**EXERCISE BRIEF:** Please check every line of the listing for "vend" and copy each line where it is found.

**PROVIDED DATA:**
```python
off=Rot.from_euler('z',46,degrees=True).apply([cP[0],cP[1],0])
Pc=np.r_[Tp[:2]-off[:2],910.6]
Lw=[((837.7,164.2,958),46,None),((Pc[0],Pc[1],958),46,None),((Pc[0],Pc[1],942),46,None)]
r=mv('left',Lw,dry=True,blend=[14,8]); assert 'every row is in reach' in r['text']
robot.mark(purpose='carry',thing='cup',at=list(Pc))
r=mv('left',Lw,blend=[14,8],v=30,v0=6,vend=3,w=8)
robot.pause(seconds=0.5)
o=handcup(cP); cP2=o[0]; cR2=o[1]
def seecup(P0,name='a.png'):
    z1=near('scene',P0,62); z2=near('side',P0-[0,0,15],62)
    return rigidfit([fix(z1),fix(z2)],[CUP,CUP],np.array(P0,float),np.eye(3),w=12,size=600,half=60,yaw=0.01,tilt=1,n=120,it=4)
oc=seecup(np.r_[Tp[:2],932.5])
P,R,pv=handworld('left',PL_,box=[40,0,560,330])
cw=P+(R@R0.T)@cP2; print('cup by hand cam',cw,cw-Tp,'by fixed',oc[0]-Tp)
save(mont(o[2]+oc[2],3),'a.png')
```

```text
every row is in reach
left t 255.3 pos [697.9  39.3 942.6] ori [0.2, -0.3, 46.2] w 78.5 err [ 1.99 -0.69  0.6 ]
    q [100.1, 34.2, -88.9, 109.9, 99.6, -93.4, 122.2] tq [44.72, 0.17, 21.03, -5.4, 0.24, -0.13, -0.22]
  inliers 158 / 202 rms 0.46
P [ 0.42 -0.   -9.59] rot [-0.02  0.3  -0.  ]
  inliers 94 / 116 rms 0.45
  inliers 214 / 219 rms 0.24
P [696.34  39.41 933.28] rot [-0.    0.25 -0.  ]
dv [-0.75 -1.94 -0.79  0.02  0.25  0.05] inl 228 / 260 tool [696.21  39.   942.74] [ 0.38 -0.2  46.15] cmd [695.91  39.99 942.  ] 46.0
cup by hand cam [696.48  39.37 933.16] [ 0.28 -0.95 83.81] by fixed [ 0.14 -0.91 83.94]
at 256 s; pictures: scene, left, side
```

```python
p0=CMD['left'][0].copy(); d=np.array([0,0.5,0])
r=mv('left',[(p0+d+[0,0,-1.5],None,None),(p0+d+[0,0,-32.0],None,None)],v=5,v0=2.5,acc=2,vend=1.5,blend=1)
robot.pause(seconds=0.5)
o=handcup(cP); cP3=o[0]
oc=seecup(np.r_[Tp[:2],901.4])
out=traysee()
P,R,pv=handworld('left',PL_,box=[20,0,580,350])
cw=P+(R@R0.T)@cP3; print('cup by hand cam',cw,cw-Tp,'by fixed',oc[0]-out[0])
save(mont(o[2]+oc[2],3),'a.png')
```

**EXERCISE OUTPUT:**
r=mv('left',Lw,blend=[14,8],v=30,v0=6,vend=3,w=8)
r=mv('left',[(p0+d+[0,0,-1.5],None,None),(p0+d+[0,0,-32.0],None,None)],v=5,v0=2.5,acc=2,vend=1.5,blend=1)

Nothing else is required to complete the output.